Gov. Wolf's first budget
This piece first appeared in the Philadelphia Inquirer on March 3, 2015.
What should Pennsylvanians expect from Gov. Wolf when he presents his first budget Tuesday? What does he need to accomplish with this address?
Rooney: Gov. Wolf has already done things in very different ways than those who have served before him. That's not to disparage anybody. It's just that this governor, by necessity and genetics, doesn't leave room for a whole lot of ambiguity.
He has already started to engage the legislature in very real and personal ways. By the end of last week, all 253 legislators will have had some form of contact with the new governor. I can tell you just from my own personal experiences, there are some people who will go eight years and never have the kind of contact with a governor that Gov. Wolf has already established.
So now the governor needs to build on this personal, transparent, straightforward approach that he's taken to governing.
Novak: A budget address sets forth a plan and sets priorities and agendas, but it also sets a tone that either enhances or inhibits the spirit of cooperation necessary to start to achieve those goals.

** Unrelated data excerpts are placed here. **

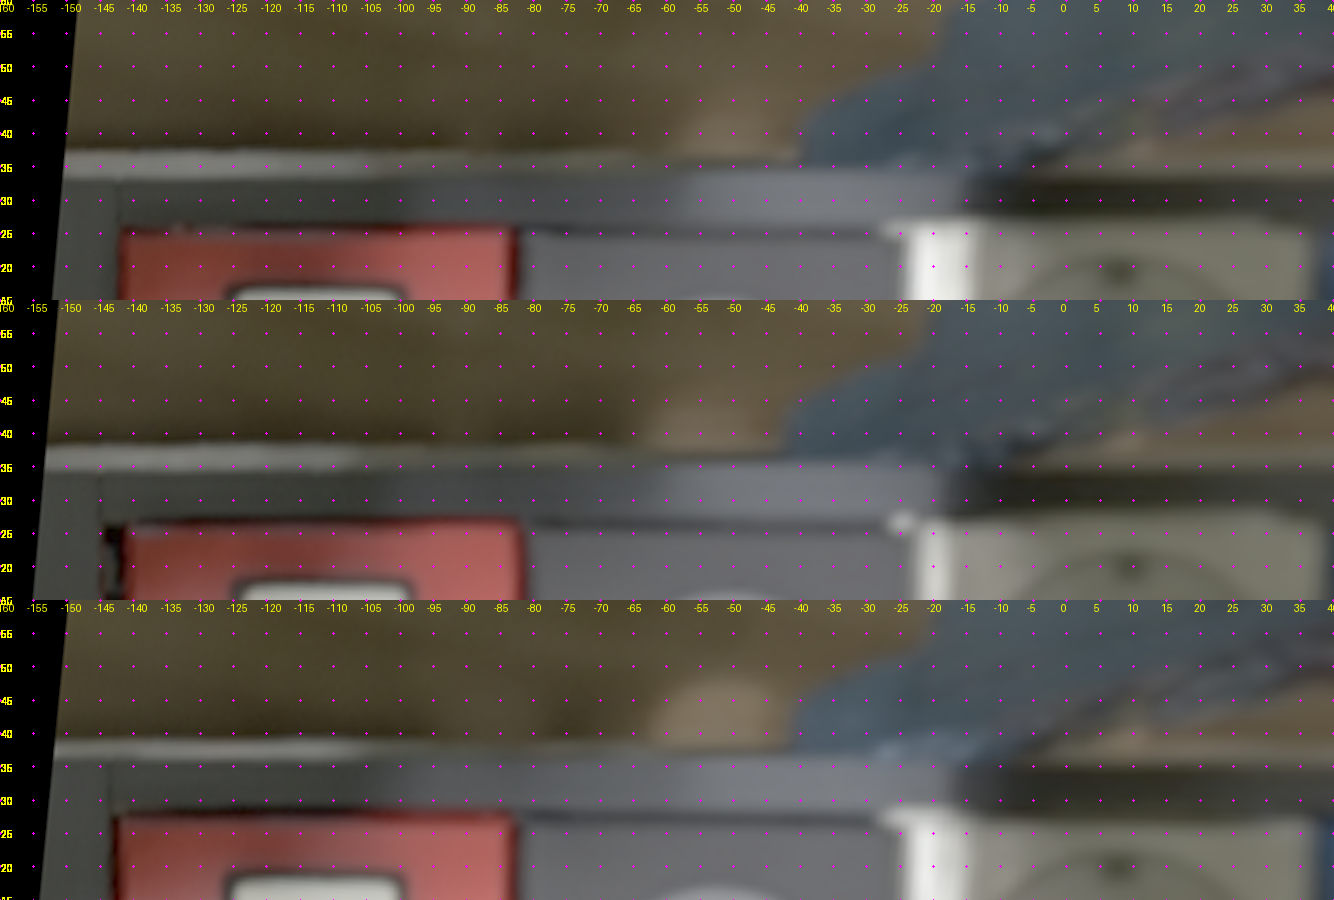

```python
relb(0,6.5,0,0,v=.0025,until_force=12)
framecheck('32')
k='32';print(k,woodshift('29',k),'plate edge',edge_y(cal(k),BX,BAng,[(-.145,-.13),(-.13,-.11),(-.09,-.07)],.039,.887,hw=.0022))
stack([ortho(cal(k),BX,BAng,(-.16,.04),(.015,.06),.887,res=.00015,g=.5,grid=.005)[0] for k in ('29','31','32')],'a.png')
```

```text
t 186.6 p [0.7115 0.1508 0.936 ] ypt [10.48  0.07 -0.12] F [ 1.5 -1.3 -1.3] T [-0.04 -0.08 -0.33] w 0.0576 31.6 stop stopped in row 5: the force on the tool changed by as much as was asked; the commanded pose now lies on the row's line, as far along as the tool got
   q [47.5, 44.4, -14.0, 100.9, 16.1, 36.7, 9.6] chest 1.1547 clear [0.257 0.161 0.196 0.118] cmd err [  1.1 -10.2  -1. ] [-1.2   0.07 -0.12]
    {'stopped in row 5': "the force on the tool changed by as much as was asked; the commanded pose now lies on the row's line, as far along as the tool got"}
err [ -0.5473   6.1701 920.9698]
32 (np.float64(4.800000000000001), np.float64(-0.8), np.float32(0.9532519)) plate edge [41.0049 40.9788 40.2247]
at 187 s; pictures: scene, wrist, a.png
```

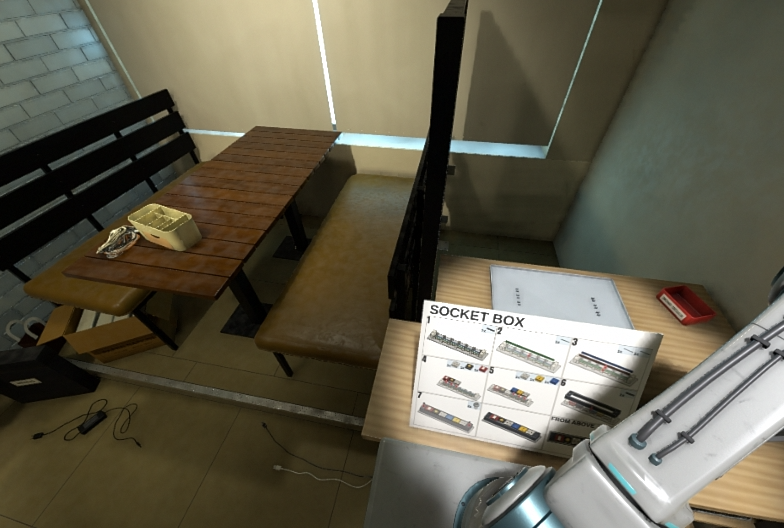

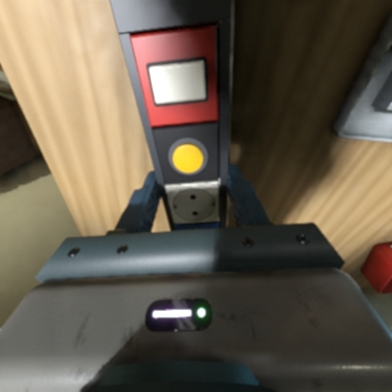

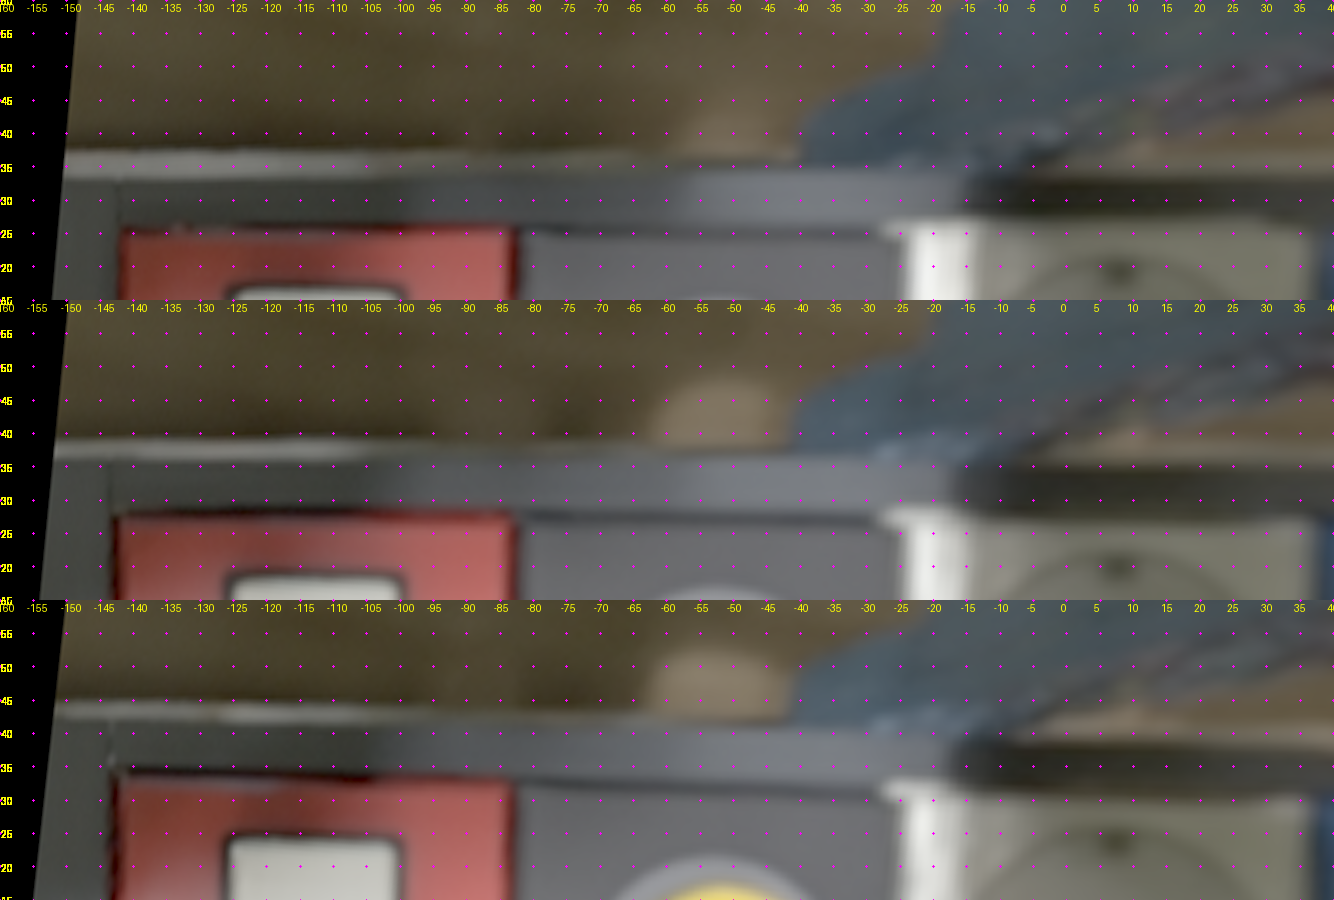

I see this budget address as this governor's chance to begin again. At the inaugural, we heard a very good speech about bipartisanship and then saw some actions related to appointments - like Erik Arneson at the Office of Open Records - that didn't match up. I always think of leadership as aligning your words with your actions. That kind of theoretical thought is much harder to put into action in a divided government, but I also think this governor has the chance to build on the words of bipartisanship more than any other governor before him, starting with a budget blueprint that at least shows there's room to work together to get some of these things done to benefit Pennsylvania.
Rooney: There is a very delicate balance and tone the governor needs to strike. Nobody should get chafed when the governor lays out his agenda. That is an inherently partisan endeavor.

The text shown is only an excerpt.